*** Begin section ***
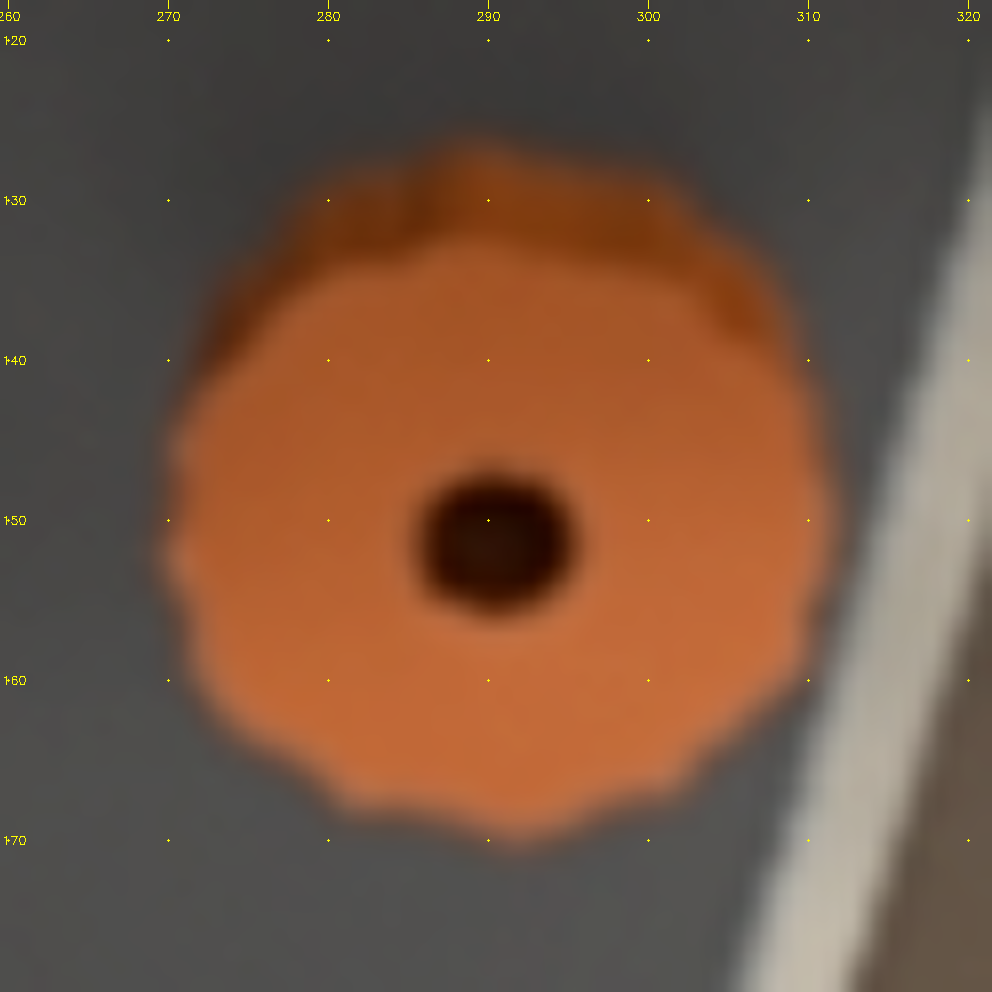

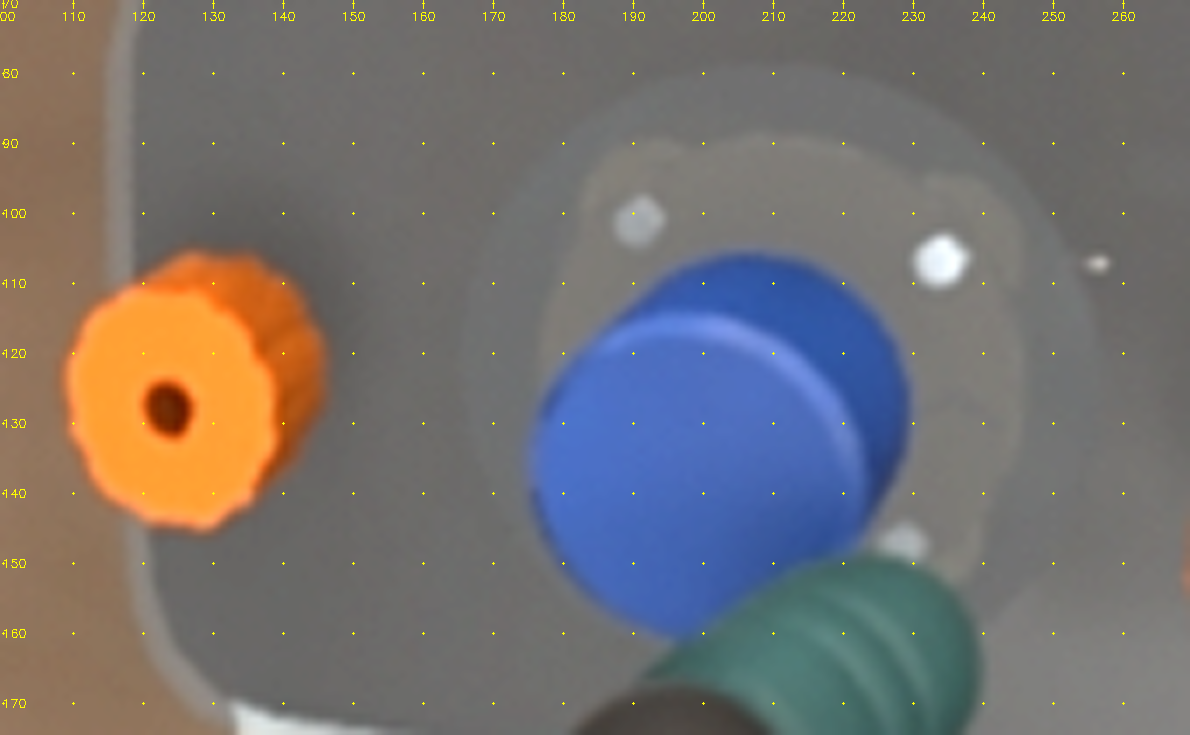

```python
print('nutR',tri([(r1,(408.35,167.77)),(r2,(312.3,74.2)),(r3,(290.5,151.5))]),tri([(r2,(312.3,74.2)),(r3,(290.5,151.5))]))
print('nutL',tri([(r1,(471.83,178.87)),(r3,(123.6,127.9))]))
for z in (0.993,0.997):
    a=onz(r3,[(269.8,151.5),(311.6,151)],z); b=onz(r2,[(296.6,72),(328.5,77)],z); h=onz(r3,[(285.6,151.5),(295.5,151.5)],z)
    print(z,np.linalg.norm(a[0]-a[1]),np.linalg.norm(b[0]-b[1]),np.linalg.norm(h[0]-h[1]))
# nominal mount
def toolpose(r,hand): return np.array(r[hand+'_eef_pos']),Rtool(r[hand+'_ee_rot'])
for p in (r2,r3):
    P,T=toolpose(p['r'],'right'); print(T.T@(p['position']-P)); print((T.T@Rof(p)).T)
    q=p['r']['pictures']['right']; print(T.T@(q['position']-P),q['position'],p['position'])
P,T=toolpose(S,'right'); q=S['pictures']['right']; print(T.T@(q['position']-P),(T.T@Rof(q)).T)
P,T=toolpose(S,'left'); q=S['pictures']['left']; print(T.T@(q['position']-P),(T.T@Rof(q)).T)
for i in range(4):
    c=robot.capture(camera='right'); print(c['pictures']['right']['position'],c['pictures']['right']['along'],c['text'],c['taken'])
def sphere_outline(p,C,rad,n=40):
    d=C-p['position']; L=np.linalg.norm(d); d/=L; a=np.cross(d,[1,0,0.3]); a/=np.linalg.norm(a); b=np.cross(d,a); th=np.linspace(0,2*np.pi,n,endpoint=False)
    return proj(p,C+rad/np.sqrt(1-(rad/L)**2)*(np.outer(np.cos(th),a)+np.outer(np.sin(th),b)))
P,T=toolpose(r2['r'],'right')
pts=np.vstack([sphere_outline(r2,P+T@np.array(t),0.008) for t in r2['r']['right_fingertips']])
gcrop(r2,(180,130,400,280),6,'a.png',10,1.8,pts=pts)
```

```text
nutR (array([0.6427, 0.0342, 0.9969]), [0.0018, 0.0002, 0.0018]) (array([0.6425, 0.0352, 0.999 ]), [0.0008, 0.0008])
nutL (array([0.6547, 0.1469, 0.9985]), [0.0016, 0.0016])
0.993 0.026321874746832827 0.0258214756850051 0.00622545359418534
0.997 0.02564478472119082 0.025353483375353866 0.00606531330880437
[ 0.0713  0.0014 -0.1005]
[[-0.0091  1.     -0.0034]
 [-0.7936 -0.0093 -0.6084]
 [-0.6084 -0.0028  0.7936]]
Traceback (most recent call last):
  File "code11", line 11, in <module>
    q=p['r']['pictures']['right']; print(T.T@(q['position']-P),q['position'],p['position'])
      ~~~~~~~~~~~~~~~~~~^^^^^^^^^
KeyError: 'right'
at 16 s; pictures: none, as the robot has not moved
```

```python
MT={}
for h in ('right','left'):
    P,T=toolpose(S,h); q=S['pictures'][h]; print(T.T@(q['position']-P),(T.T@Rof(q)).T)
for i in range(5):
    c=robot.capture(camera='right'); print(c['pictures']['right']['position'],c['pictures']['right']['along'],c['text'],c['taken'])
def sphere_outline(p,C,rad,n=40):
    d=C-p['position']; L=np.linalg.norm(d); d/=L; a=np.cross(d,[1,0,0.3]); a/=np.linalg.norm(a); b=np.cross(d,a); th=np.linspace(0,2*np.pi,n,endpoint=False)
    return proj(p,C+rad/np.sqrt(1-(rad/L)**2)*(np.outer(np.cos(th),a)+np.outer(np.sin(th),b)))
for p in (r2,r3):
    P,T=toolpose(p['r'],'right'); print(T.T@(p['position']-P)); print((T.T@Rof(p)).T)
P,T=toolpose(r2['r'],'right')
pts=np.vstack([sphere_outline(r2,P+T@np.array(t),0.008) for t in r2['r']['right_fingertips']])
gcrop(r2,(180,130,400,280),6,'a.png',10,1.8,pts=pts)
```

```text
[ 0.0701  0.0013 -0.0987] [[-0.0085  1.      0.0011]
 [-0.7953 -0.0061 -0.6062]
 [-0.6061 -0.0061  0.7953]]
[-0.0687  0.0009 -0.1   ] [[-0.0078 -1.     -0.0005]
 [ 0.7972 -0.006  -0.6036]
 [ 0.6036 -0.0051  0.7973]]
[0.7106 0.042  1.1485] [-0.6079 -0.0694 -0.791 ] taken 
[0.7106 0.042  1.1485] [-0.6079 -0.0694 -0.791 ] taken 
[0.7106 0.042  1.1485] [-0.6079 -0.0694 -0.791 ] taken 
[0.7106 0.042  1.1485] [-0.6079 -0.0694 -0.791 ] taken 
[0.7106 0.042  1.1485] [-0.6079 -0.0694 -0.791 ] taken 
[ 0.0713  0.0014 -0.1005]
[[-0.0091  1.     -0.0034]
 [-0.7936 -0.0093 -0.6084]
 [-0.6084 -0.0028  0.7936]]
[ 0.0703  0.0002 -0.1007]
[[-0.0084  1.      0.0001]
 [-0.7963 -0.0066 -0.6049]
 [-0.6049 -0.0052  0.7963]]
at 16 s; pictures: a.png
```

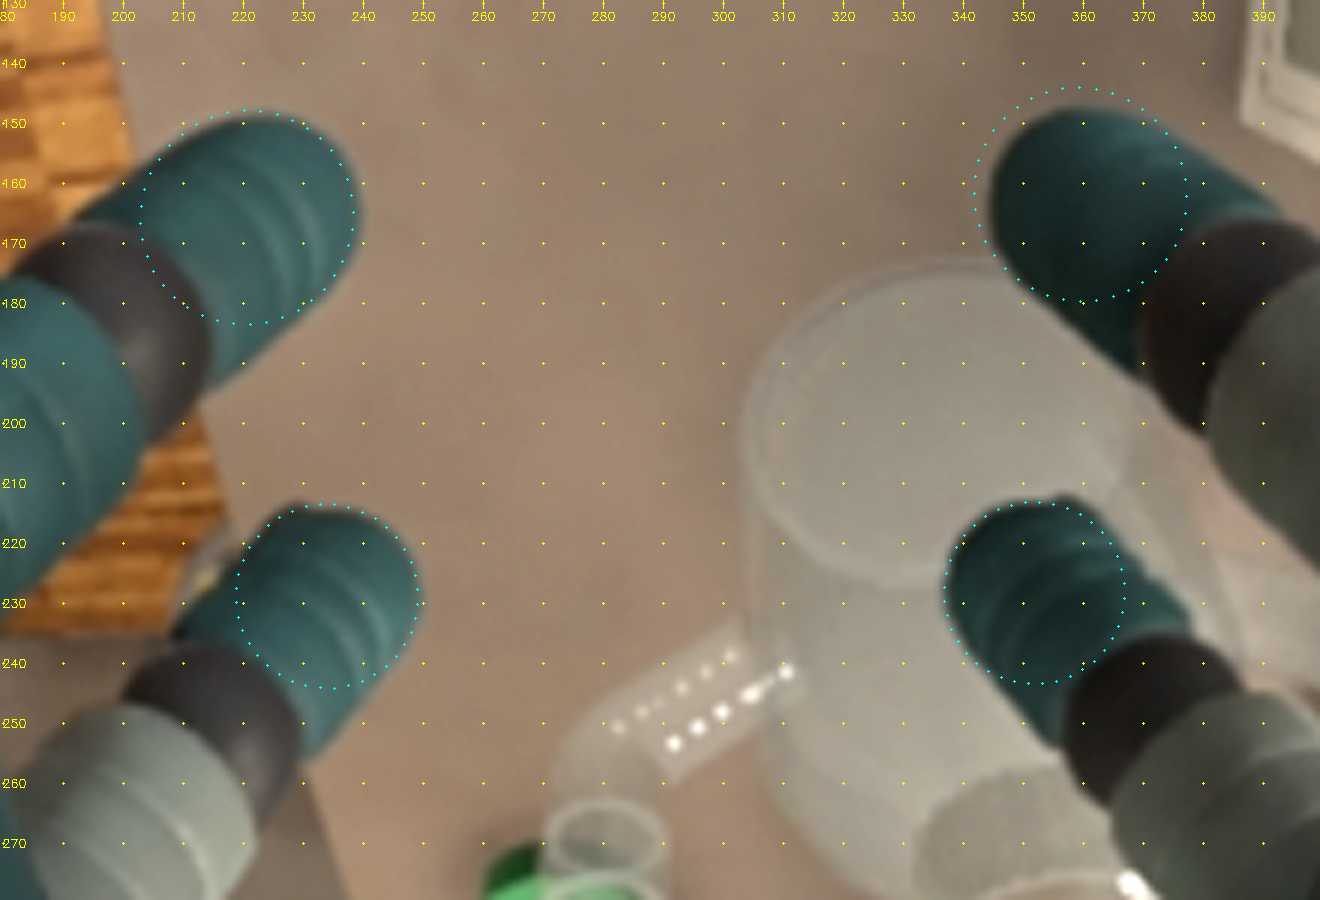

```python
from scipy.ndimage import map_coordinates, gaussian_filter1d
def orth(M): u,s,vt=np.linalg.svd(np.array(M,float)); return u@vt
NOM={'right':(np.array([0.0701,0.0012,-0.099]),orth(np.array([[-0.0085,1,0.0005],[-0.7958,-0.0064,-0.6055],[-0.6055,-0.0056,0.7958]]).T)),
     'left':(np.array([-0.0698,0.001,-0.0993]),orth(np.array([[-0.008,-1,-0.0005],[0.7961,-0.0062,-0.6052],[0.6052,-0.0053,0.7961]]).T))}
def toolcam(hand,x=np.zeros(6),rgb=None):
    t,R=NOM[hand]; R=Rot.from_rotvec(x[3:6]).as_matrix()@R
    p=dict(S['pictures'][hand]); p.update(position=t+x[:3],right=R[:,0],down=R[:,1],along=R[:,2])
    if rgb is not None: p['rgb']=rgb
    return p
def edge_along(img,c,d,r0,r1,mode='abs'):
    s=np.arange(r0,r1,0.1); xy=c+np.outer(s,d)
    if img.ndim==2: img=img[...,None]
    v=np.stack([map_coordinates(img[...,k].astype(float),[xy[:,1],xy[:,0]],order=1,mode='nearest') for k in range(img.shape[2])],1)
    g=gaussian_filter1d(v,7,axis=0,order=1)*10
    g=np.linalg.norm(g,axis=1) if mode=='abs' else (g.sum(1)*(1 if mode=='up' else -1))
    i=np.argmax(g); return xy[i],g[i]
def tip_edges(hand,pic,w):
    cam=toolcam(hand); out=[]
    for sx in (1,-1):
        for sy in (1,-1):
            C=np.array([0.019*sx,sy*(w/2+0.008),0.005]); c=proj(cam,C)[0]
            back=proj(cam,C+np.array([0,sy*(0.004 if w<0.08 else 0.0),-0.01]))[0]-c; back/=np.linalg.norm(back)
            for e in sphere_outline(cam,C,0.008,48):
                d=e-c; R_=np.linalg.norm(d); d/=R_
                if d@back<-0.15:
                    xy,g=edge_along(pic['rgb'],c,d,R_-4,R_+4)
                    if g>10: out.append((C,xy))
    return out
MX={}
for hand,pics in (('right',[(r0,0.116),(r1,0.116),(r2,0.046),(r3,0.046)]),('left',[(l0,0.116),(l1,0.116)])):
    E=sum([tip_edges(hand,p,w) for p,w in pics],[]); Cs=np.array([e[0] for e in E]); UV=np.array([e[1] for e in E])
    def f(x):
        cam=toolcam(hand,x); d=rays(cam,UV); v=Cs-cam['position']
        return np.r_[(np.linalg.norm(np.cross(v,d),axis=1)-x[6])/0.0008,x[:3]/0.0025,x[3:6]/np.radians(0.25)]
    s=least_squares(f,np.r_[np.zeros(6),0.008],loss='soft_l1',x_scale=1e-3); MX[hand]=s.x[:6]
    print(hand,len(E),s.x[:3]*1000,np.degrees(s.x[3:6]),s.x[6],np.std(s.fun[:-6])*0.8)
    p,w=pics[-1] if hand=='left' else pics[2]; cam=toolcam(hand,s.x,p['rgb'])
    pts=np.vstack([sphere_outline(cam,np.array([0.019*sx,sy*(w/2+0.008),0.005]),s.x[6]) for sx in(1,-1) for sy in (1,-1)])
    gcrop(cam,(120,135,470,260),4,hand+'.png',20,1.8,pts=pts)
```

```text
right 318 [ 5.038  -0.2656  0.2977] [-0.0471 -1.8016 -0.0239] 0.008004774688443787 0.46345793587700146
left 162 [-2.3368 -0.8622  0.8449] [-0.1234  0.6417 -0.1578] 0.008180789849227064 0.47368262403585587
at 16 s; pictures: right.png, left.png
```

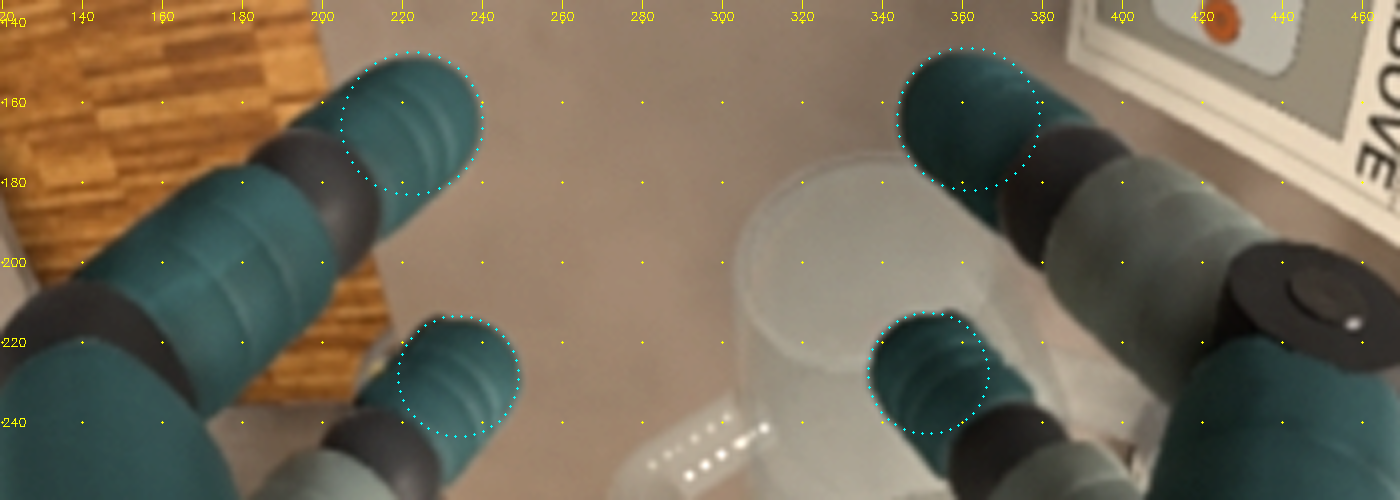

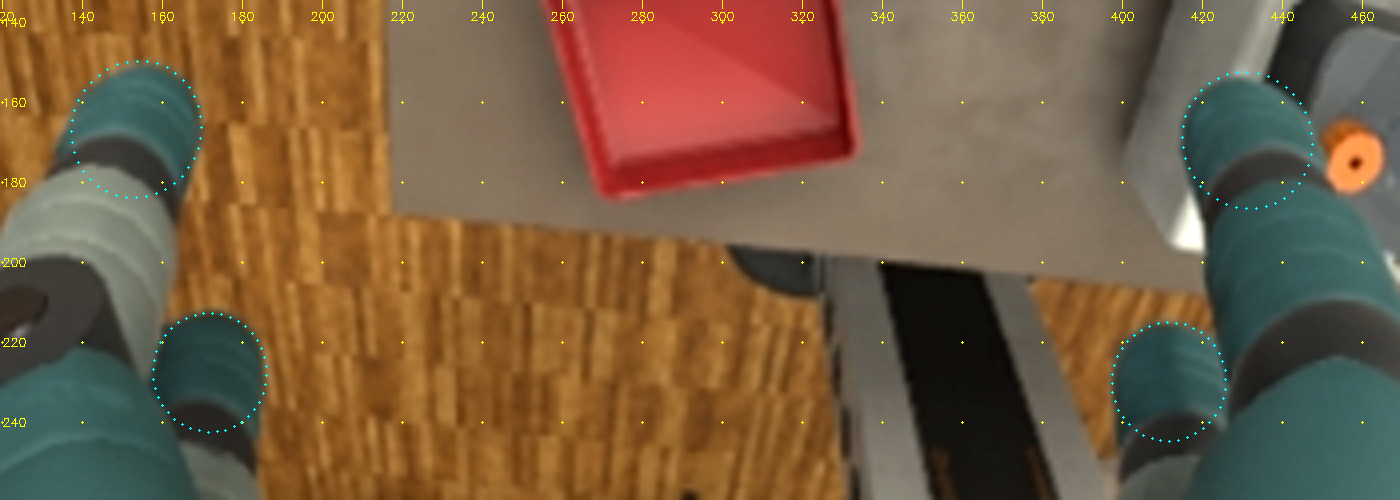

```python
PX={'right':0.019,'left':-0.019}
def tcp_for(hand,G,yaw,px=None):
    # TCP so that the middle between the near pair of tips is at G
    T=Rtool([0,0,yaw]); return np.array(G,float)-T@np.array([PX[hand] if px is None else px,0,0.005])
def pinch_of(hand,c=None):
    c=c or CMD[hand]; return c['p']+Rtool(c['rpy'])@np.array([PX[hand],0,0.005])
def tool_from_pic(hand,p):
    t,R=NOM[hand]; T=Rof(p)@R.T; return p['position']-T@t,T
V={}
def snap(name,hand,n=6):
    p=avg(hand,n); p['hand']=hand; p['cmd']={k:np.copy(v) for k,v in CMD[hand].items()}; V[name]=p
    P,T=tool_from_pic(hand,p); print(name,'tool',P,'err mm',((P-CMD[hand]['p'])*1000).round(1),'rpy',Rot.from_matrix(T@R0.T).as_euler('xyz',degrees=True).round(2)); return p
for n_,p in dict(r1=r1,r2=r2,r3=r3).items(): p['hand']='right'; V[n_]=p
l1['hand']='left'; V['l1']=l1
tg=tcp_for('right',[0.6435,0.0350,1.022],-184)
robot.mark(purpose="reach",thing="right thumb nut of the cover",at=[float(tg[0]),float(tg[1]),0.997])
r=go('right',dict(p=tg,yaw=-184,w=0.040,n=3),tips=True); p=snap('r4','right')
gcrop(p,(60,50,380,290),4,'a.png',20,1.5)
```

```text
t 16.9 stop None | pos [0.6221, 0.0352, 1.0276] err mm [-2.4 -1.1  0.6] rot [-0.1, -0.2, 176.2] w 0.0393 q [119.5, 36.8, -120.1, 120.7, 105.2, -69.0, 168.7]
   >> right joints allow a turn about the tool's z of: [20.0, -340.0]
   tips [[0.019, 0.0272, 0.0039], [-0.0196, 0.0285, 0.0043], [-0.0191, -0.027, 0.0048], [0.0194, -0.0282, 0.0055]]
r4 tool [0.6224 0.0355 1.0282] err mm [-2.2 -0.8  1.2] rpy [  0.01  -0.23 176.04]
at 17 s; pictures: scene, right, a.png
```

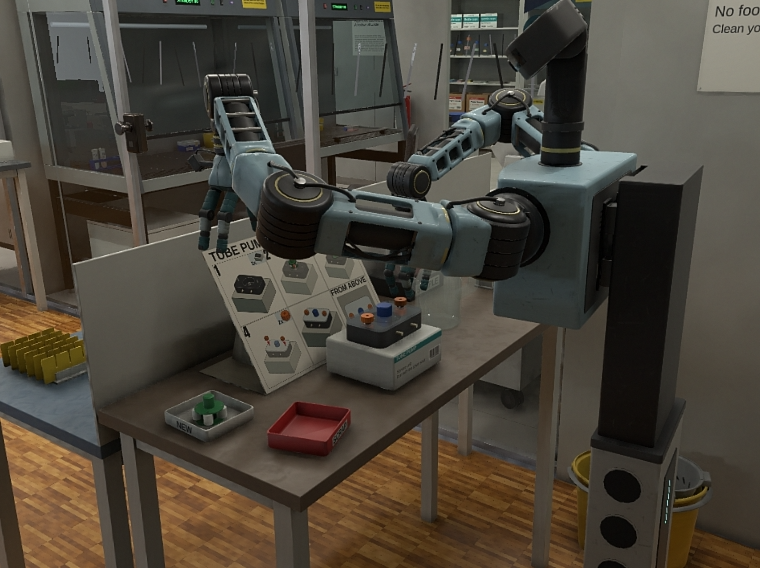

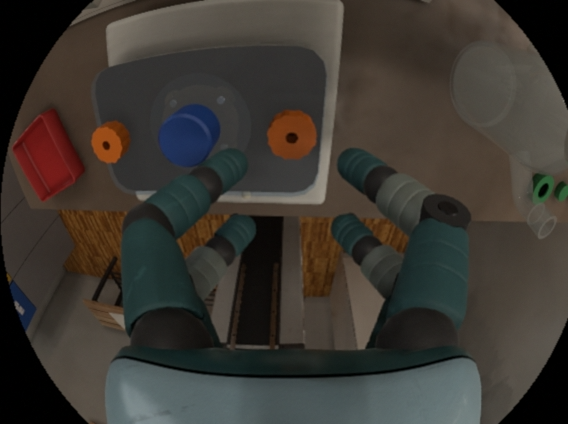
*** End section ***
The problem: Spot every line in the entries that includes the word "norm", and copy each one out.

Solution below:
    print(z,np.linalg.norm(a[0]-a[1]),np.linalg.norm(b[0]-b[1]),np.linalg.norm(h[0]-h[1]))
    d=C-p['position']; L=np.linalg.norm(d); d/=L; a=np.cross(d,[1,0,0.3]); a/=np.linalg.norm(a); b=np.cross(d,a); th=np.linspace(0,2*np.pi,n,endpoint=False)
    d=C-p['position']; L=np.linalg.norm(d); d/=L; a=np.cross(d,[1,0,0.3]); a/=np.linalg.norm(a); b=np.cross(d,a); th=np.linspace(0,2*np.pi,n,endpoint=False)
    g=np.linalg.norm(g,axis=1) if mode=='abs' else (g.sum(1)*(1 if mode=='up' else -1))
            back=proj(cam,C+np.array([0,sy*(0.004 if w<0.08 else 0.0),-0.01]))[0]-c; back/=np.linalg.norm(back)
                d=e-c; R_=np.linalg.norm(d); d/=R_
        return np.r_[(np.linalg.norm(np.cross(v,d),axis=1)-x[6])/0.0008,x[:3]/0.0025,x[3:6]/np.radians(0.25)]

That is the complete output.